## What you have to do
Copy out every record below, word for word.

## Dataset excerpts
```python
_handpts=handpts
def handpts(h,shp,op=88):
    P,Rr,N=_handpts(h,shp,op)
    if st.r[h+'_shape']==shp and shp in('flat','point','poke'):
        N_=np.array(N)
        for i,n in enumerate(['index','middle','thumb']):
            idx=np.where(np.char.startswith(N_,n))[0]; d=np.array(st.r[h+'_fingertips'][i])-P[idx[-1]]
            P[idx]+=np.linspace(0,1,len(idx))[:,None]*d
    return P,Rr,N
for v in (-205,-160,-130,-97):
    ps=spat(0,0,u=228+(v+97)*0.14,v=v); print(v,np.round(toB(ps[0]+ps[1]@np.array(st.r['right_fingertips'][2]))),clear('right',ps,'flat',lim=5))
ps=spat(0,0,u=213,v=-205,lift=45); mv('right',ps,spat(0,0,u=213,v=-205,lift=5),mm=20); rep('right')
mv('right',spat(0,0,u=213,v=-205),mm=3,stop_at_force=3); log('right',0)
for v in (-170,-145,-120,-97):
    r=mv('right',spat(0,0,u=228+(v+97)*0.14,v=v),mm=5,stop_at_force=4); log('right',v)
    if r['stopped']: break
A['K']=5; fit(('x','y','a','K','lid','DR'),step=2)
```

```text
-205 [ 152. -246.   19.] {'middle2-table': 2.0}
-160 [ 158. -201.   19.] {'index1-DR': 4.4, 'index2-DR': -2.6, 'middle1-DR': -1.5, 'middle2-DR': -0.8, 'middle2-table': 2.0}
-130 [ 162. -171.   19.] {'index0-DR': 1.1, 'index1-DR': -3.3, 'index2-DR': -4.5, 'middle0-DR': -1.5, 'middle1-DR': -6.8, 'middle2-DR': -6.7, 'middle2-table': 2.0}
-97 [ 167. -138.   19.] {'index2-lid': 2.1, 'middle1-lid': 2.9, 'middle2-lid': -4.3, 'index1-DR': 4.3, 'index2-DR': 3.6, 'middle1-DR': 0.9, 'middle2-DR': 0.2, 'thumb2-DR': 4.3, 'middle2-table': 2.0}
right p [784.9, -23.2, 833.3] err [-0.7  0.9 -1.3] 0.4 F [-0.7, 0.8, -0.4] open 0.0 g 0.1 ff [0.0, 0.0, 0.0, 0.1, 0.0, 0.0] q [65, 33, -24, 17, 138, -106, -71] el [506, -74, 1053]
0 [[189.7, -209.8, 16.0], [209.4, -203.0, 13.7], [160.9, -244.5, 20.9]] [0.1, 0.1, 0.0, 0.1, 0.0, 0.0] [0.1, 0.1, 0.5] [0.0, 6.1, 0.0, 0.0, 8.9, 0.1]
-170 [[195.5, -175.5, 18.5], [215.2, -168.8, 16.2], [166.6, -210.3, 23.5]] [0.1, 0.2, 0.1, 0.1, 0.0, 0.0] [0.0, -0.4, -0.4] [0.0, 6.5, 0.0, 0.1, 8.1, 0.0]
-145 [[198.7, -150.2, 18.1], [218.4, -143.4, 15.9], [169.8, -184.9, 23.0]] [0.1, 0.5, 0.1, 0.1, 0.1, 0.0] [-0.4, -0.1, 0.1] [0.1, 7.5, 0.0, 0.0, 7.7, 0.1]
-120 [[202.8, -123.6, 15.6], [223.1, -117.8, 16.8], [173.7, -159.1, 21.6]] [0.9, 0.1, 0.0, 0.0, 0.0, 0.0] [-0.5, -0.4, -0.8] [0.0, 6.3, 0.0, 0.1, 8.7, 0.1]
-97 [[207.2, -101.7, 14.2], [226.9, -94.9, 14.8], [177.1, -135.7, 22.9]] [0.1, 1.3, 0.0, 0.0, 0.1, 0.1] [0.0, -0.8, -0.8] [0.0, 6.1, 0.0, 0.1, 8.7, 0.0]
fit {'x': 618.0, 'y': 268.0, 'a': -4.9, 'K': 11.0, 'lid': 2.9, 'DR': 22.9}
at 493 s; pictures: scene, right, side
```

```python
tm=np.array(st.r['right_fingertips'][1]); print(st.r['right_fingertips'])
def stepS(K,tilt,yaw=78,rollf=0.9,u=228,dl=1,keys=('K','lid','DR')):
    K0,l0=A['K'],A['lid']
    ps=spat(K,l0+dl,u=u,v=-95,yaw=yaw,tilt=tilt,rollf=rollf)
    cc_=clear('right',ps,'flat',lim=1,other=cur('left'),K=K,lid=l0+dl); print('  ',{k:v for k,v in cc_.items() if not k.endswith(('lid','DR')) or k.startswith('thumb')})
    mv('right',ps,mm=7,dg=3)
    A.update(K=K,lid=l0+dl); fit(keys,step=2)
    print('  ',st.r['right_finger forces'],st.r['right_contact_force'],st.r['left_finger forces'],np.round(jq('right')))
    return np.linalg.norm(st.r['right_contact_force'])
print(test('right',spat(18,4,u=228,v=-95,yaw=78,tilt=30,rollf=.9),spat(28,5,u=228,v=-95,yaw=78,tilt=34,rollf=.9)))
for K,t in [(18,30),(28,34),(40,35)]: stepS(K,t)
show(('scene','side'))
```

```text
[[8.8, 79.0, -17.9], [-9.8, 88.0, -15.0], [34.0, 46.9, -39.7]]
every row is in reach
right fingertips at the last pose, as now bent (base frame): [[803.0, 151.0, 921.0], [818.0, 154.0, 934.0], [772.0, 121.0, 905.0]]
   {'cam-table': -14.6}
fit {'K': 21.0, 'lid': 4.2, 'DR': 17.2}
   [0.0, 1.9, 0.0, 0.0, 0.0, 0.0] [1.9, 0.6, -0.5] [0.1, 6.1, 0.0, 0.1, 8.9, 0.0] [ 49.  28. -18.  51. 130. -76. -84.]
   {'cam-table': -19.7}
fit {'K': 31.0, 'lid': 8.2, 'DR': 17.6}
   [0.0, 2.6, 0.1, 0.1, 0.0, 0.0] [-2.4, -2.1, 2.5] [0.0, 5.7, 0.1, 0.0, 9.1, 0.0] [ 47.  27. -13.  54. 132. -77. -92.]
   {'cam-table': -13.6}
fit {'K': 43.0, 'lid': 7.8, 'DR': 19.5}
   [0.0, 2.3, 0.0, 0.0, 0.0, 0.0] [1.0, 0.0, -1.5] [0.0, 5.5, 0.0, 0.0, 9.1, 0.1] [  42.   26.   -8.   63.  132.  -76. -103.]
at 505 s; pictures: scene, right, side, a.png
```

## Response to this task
```python
_handpts=handpts
def handpts(h,shp,op=88):
    P,Rr,N=_handpts(h,shp,op)
    if st.r[h+'_shape']==shp and shp in('flat','point','poke'):
        N_=np.array(N)
        for i,n in enumerate(['index','middle','thumb']):
            idx=np.where(np.char.startswith(N_,n))[0]; d=np.array(st.r[h+'_fingertips'][i])-P[idx[-1]]
            P[idx]+=np.linspace(0,1,len(idx))[:,None]*d
    return P,Rr,N
for v in (-205,-160,-130,-97):
    ps=spat(0,0,u=228+(v+97)*0.14,v=v); print(v,np.round(toB(ps[0]+ps[1]@np.array(st.r['right_fingertips'][2]))),clear('right',ps,'flat',lim=5))
ps=spat(0,0,u=213,v=-205,lift=45); mv('right',ps,spat(0,0,u=213,v=-205,lift=5),mm=20); rep('right')
mv('right',spat(0,0,u=213,v=-205),mm=3,stop_at_force=3); log('right',0)
for v in (-170,-145,-120,-97):
    r=mv('right',spat(0,0,u=228+(v+97)*0.14,v=v),mm=5,stop_at_force=4); log('right',v)
    if r['stopped']: break
A['K']=5; fit(('x','y','a','K','lid','DR'),step=2)
```

```text
-205 [ 152. -246.   19.] {'middle2-table': 2.0}
-160 [ 158. -201.   19.] {'index1-DR': 4.4, 'index2-DR': -2.6, 'middle1-DR': -1.5, 'middle2-DR': -0.8, 'middle2-table': 2.0}
-130 [ 162. -171.   19.] {'index0-DR': 1.1, 'index1-DR': -3.3, 'index2-DR': -4.5, 'middle0-DR': -1.5, 'middle1-DR': -6.8, 'middle2-DR': -6.7, 'middle2-table': 2.0}
-97 [ 167. -138.   19.] {'index2-lid': 2.1, 'middle1-lid': 2.9, 'middle2-lid': -4.3, 'index1-DR': 4.3, 'index2-DR': 3.6, 'middle1-DR': 0.9, 'middle2-DR': 0.2, 'thumb2-DR': 4.3, 'middle2-table': 2.0}
right p [784.9, -23.2, 833.3] err [-0.7  0.9 -1.3] 0.4 F [-0.7, 0.8, -0.4] open 0.0 g 0.1 ff [0.0, 0.0, 0.0, 0.1, 0.0, 0.0] q [65, 33, -24, 17, 138, -106, -71] el [506, -74, 1053]
0 [[189.7, -209.8, 16.0], [209.4, -203.0, 13.7], [160.9, -244.5, 20.9]] [0.1, 0.1, 0.0, 0.1, 0.0, 0.0] [0.1, 0.1, 0.5] [0.0, 6.1, 0.0, 0.0, 8.9, 0.1]
-170 [[195.5, -175.5, 18.5], [215.2, -168.8, 16.2], [166.6, -210.3, 23.5]] [0.1, 0.2, 0.1, 0.1, 0.0, 0.0] [0.0, -0.4, -0.4] [0.0, 6.5, 0.0, 0.1, 8.1, 0.0]
-145 [[198.7, -150.2, 18.1], [218.4, -143.4, 15.9], [169.8, -184.9, 23.0]] [0.1, 0.5, 0.1, 0.1, 0.1, 0.0] [-0.4, -0.1, 0.1] [0.1, 7.5, 0.0, 0.0, 7.7, 0.1]
-120 [[202.8, -123.6, 15.6], [223.1, -117.8, 16.8], [173.7, -159.1, 21.6]] [0.9, 0.1, 0.0, 0.0, 0.0, 0.0] [-0.5, -0.4, -0.8] [0.0, 6.3, 0.0, 0.1, 8.7, 0.1]
-97 [[207.2, -101.7, 14.2], [226.9, -94.9, 14.8], [177.1, -135.7, 22.9]] [0.1, 1.3, 0.0, 0.0, 0.1, 0.1] [0.0, -0.8, -0.8] [0.0, 6.1, 0.0, 0.1, 8.7, 0.0]
fit {'x': 618.0, 'y': 268.0, 'a': -4.9, 'K': 11.0, 'lid': 2.9, 'DR': 22.9}
at 493 s; pictures: scene, right, side
```

```python
tm=np.array(st.r['right_fingertips'][1]); print(st.r['right_fingertips'])
def stepS(K,tilt,yaw=78,rollf=0.9,u=228,dl=1,keys=('K','lid','DR')):
    K0,l0=A['K'],A['lid']
    ps=spat(K,l0+dl,u=u,v=-95,yaw=yaw,tilt=tilt,rollf=rollf)
    cc_=clear('right',ps,'flat',lim=1,other=cur('left'),K=K,lid=l0+dl); print('  ',{k:v for k,v in cc_.items() if not k.endswith(('lid','DR')) or k.startswith('thumb')})
    mv('right',ps,mm=7,dg=3)
    A.update(K=K,lid=l0+dl); fit(keys,step=2)
    print('  ',st.r['right_finger forces'],st.r['right_contact_force'],st.r['left_finger forces'],np.round(jq('right')))
    return np.linalg.norm(st.r['right_contact_force'])
print(test('right',spat(18,4,u=228,v=-95,yaw=78,tilt=30,rollf=.9),spat(28,5,u=228,v=-95,yaw=78,tilt=34,rollf=.9)))
for K,t in [(18,30),(28,34),(40,35)]: stepS(K,t)
show(('scene','side'))
```

```text
[[8.8, 79.0, -17.9], [-9.8, 88.0, -15.0], [34.0, 46.9, -39.7]]
every row is in reach
right fingertips at the last pose, as now bent (base frame): [[803.0, 151.0, 921.0], [818.0, 154.0, 934.0], [772.0, 121.0, 905.0]]
   {'cam-table': -14.6}
fit {'K': 21.0, 'lid': 4.2, 'DR': 17.2}
   [0.0, 1.9, 0.0, 0.0, 0.0, 0.0] [1.9, 0.6, -0.5] [0.1, 6.1, 0.0, 0.1, 8.9, 0.0] [ 49.  28. -18.  51. 130. -76. -84.]
   {'cam-table': -19.7}
fit {'K': 31.0, 'lid': 8.2, 'DR': 17.6}
   [0.0, 2.6, 0.1, 0.1, 0.0, 0.0] [-2.4, -2.1, 2.5] [0.0, 5.7, 0.1, 0.0, 9.1, 0.0] [ 47.  27. -13.  54. 132. -77. -92.]
   {'cam-table': -13.6}
fit {'K': 43.0, 'lid': 7.8, 'DR': 19.5}
   [0.0, 2.3, 0.0, 0.0, 0.0, 0.0] [1.0, 0.0, -1.5] [0.0, 5.5, 0.0, 0.0, 9.1, 0.1] [  42.   26.   -8.   63.  132.  -76. -103.]
at 505 s; pictures: scene, right, side, a.png
```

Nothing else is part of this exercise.